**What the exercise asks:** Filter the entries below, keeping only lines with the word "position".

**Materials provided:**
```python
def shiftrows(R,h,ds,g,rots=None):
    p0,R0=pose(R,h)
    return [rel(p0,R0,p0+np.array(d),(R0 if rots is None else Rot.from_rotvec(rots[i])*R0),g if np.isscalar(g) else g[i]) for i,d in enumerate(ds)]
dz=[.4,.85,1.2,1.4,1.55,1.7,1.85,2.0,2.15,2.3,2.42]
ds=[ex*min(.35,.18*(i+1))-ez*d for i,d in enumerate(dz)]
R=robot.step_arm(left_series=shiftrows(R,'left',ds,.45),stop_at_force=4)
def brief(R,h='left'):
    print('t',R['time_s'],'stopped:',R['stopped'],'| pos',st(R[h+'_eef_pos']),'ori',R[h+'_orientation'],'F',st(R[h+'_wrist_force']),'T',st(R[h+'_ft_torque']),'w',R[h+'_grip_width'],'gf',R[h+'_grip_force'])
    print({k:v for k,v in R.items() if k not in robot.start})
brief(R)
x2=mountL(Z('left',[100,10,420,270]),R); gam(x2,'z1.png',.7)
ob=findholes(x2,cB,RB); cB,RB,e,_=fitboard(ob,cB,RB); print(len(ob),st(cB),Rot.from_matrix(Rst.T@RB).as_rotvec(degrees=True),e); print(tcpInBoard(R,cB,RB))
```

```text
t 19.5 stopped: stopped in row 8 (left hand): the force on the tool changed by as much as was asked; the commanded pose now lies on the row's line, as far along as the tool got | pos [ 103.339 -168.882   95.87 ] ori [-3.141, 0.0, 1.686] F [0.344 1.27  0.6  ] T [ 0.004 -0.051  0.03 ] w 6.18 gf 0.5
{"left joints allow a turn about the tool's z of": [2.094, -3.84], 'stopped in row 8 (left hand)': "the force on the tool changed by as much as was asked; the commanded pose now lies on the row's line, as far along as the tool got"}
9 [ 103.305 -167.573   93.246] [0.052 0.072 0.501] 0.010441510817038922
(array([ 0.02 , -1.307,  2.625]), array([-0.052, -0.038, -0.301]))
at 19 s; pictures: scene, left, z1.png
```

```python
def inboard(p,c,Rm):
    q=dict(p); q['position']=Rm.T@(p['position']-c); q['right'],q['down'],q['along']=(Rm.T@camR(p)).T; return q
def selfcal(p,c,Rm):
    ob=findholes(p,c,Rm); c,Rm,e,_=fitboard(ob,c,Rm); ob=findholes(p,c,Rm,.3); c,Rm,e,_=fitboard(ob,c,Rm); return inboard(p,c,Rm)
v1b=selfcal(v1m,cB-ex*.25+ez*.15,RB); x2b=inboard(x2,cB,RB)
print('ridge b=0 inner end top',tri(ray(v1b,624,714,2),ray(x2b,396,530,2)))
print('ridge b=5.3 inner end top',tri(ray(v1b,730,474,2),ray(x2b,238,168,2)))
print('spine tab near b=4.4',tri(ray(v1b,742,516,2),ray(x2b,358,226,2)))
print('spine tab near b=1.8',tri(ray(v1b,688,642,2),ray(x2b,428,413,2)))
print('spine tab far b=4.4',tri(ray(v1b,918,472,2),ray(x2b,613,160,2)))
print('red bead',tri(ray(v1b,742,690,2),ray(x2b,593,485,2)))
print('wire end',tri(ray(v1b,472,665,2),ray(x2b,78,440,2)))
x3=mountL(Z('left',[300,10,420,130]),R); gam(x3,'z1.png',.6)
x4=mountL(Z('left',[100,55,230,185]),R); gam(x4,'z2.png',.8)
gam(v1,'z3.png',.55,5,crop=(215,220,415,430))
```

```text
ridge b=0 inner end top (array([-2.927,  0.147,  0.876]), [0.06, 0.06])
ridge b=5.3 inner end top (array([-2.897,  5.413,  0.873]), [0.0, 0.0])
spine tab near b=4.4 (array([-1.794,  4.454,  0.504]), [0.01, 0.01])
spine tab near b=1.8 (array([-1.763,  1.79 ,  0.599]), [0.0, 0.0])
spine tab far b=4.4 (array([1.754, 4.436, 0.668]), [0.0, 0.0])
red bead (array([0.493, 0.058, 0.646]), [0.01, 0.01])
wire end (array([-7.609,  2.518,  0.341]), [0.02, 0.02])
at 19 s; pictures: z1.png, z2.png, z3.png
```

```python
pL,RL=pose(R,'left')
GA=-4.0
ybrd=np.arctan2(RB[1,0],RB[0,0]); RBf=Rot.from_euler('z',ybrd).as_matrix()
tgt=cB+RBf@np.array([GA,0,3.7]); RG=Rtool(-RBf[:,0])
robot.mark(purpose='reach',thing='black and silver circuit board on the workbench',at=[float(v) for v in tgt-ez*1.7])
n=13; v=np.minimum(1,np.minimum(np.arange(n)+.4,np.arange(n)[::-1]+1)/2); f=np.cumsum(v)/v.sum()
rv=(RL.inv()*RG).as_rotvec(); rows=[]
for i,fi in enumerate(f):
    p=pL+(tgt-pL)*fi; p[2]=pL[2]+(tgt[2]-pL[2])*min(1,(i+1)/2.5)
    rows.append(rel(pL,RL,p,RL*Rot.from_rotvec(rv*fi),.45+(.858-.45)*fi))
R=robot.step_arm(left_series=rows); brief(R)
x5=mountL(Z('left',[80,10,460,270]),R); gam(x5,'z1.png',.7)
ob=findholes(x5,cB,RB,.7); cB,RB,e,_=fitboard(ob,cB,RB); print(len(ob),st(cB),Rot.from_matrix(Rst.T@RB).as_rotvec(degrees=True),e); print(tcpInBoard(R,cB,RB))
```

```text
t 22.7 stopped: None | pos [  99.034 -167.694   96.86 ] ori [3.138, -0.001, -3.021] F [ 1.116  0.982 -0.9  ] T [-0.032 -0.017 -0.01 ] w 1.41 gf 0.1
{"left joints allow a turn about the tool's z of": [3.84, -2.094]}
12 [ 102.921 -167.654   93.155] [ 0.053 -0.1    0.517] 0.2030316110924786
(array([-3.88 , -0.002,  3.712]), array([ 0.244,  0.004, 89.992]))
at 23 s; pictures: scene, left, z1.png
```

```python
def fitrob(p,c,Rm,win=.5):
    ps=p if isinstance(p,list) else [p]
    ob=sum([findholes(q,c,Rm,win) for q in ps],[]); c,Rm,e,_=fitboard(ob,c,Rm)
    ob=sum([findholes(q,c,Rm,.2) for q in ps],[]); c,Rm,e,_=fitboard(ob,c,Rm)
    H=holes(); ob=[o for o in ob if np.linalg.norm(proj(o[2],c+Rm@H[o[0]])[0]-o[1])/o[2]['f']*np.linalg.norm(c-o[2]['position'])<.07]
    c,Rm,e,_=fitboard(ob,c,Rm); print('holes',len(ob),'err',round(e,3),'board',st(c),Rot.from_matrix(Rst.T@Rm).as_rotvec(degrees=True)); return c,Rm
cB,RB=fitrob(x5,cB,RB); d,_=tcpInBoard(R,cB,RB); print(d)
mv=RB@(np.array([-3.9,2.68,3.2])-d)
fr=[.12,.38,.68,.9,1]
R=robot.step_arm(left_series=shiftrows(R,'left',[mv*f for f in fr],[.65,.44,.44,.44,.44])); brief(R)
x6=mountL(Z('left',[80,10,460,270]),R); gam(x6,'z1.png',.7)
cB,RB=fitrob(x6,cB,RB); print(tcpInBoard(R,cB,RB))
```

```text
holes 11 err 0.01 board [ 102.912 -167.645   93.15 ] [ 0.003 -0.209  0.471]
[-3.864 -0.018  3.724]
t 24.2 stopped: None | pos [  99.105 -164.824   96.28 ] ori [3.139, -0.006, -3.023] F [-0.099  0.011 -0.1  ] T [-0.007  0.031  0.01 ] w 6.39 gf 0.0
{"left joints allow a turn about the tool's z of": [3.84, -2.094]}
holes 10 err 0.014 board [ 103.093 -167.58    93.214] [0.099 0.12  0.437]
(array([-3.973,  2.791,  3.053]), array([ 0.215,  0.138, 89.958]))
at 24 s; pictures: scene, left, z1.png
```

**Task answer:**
    q=dict(p); q['position']=Rm.T@(p['position']-c); q['right'],q['down'],q['along']=(Rm.T@camR(p)).T; return q
    H=holes(); ob=[o for o in ob if np.linalg.norm(proj(o[2],c+Rm@H[o[0]])[0]-o[1])/o[2]['f']*np.linalg.norm(c-o[2]['position'])<.07]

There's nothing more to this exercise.